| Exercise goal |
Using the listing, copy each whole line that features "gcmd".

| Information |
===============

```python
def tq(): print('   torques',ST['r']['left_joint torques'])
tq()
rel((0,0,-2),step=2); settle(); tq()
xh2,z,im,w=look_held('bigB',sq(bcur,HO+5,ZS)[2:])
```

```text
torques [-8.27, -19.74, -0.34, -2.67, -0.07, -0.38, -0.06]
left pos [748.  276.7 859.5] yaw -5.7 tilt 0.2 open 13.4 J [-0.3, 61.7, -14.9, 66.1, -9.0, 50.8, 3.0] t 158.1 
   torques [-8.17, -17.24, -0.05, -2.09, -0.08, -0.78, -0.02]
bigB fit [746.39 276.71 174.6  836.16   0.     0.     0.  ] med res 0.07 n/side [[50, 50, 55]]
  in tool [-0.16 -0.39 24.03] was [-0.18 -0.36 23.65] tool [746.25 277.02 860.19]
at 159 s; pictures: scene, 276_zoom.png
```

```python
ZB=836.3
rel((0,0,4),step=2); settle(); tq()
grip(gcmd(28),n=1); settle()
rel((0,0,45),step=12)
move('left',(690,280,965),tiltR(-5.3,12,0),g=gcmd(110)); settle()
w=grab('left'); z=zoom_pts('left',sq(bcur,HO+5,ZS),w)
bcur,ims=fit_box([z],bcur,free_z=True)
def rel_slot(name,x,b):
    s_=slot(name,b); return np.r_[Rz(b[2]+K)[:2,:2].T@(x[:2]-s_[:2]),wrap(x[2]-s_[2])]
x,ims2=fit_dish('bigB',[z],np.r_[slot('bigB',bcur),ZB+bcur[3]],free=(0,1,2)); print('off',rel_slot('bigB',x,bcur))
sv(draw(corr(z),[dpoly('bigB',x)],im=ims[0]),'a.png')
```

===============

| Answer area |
grip(gcmd(28),n=1); settle()
move('left',(690,280,965),tiltR(-5.3,12,0),g=gcmd(110)); settle()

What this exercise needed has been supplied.